Их земли были окружены прекрасными горами, покрытыми лесами и виноградниками, и долинами, где в изобилии водились звери для охоты и птицы. Так что многие стремились принять участие в различных увеселениях: вставали до рассвета, садились на лошадей, с собаками или соколами, отправлялись в окрестности, богатые дичью, затем, расположившись над морем в тени высоких скал, ставили на песок столы, расстилали ковры, вкушали изысканную пищу, пили медовое вино, потом под музыку устраивали разные танцы, пока не утомлялись, и, расположившись на мягких подушках, слушали песни. Или садились в лодки и с пением и музыкой скользили по морским волнам [3], забираясь в укромные гроты изрезанного скалистого берега, где на белоснежных скатертях устраивались завтракать, спасаясь от полуденного зноя. Такие каждодневные праздники только усиливали пламя богини любви, что царила в сердцах тех, кто в них участвовал.

Комментарий к Глава 7. Стрела любви

[1] Феб – солнце, по представлениям поэтов того времени

[2] герб делла Торре – красная башня на голубом поле, позади которой скрещены два копья, украшенные трилистником.

[3] мероприятие дня на 2-3 минимум, учитывая расстояния, которое лодке необходимо проплыть от Флоренции до берега Лигурийского моря или охотникам доехать до прибрежной рыбацкой деревушки и нанять там лодку.

Глава написана под впечатлением «Фьяметты» Дж.
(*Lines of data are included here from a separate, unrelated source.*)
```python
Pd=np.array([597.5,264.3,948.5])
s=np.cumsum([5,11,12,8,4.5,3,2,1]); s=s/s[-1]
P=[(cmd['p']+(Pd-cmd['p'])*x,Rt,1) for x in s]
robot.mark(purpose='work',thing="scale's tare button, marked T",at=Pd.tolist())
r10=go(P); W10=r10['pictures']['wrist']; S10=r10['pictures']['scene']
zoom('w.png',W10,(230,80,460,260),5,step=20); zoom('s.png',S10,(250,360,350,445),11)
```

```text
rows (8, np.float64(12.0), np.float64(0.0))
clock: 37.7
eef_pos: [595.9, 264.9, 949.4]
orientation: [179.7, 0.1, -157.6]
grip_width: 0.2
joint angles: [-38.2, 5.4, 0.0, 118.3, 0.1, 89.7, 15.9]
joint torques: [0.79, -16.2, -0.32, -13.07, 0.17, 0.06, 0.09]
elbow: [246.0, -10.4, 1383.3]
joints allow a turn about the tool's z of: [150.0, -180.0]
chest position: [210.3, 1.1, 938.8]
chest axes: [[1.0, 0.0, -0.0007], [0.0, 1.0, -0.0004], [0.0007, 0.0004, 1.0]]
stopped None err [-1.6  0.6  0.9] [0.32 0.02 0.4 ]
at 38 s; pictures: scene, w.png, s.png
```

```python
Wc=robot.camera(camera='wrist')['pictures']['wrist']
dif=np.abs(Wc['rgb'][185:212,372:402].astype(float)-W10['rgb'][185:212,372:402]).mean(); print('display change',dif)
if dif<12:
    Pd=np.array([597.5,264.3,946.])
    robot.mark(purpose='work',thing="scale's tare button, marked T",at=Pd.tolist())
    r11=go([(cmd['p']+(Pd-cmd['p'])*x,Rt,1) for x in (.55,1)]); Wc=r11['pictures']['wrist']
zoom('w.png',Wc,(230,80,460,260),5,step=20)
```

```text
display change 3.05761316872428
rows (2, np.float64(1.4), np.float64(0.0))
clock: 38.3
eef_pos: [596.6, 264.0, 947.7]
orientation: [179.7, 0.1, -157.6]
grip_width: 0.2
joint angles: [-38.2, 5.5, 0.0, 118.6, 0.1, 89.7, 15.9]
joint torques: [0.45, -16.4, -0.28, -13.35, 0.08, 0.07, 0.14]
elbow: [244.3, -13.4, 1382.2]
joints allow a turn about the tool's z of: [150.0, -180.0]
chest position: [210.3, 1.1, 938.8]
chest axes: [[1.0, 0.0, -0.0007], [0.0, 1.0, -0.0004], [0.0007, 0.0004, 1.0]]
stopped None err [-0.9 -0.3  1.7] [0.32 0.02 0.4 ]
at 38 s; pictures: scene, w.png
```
Боккаччо.

========== Глава 8. Сожжённые мосты ==========

Свойственная Джованни природная скромность исчезла, как только он позволил себе окунуться с головой в увеселения: посещал церкви, праздники, сады, лодочные путешествия, лишь бы блистать своей красотой и молодостью на радость всем, одеваясь в дорогие одежды, приобретая искусность в игре взглядов, направленных на предмет своего обожания. Но Франческо делла Торре вел себя на удивление благоразумно, больше оставаясь в кругу молодых людей, венком собирающихся вокруг знатных и прекрасных дам, на которых были направлены их любовные взоры. Лишь изредка Джованни удавалось поймать его заинтересованный взгляд, направленный в его сторону, что приводил его в трепет, но и вселял в сердце тоску, что этот прекрасный «цветок» предназначен лишь для женщин. Это продолжалось до тех пор, пока Антуан с торжественным видом не вручил ему короткую записку. Джованни развернул ее и тут же поднял глаза на Франческо, стоявшего чуть поодаль. Тот кивнул ему, краснея и прижал ладонь, собранную в кулак, к своей груди.

– Антуан, я читать не умею! – взмолился Джованни.

– Придурок! – раздраженно прошипел ему в ухо Антуан, сохраняя при этом благонравную улыбку на своём лице. – Синьор приглашает тебя завтра присоединиться к охоте.

– Так я и на лошади держаться не силён!

– Ага, замечательно держишься только верхом на члене. Давай, дурачина, улыбнись и кивни, сделай тот же жест, обозначая согласие, – Джованни последовал совету Антуана, а делла Торре, еще раз окинув его снисходительной улыбкой, предпочёл покинуть праздник в сопровождении своих слуг.